In order to maintain this quality standard and develop its teaching formats further, Anhanguera has set up a complete evaluation system. Internal audits – of the course content, infrastructure and teaching staff – are carried out to identify gaps in the curriculum and deficiencies in the way the centres are run. The students are also assessed at regular intervals. A technological platform enables the centres to identify students who are struggling with their studies, who can then be offered personalised support to prepare for their qualifications.
The quality of the teaching at Anhanguera centres is also linked to the Anhanguera pedagogical model with its practical focus, and its close ties to the workplace. Courses are developed in line with the needs identified in the job market, and more than 75% of the teaching staff are external lecturers drawn from the world of work. This corresponds with the group’s desire to provide teaching that is practical rather than theoretical. In ten years’ time, a university degree will no longer guarantee someone a skilled job. Competition on the Brazilian job market will be between graduates with comparable qualifications, so it will be the quality of the teaching, the brand image of the establishment and its ability to respond to the needs of businesses that will make the difference.
A powerful and open university system is essential if Brazil is to establish itself as a global player. By giving thousands of young people access to higher education, private groups such as Anhanguera are helping to democratise education, playing a vital role in increasing enrolment rates in higher education.
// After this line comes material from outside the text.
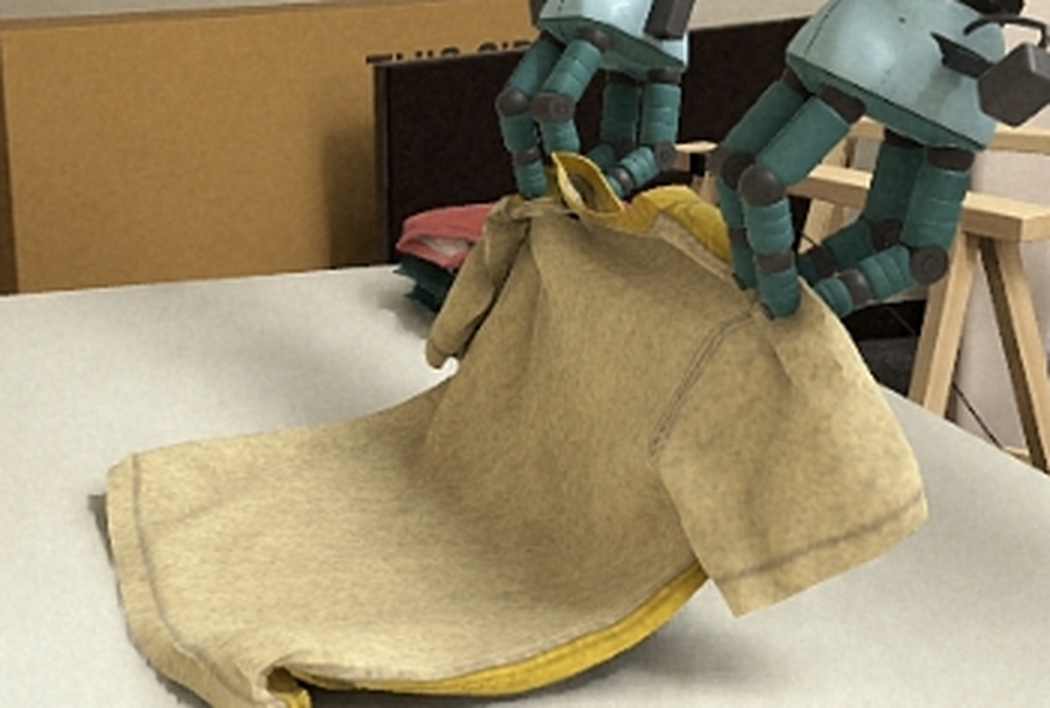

However, if they are to exploit this market potential to the full, the government will need to pursue its efforts to improve primary and secondary education so that sufficient numbers of students have the necessary qualifications to go on to higher education.
The challenge facing the country in the future will be not only to increase the number of students, but also to produce skilled workers who meet the requirements of the job market. To cope with these challenges, educational establishments will need an experienced management team, a reliable teaching staff, a curriculum that is continuously improving, high-quality teaching and confident investors. In an environment that will soon become more competitive, players who do not manage to make this quality leap are doomed to fail.
¹ Class C is the middle class; it represented 55% of Brazil’s population in 2011 and corresponds to an average monthly income of USD 940 – 4,000, Class D is the lower class, 20% of the population, with an average monthly income of less than USD 940.
² Created by the federal government in 2004, the University for All programme (ProUni) is a national scholarship program aimed at expanding the number of higher education openings for students from less wealthy families in Brazil. It grants full and partial scholarships to study in private institutions of higher education offering undergraduate and sequential training.
³ To open a new university, organisations have to obtain a licence from the ministry of Education, which is issued two years after the request is submitted. No students are allowed to enrol during this period.
References / UNESCO-Institute for Statistics, 2012. Global education Digest 2012: Opportunities lost: The impact of grade repetition and early school leaving.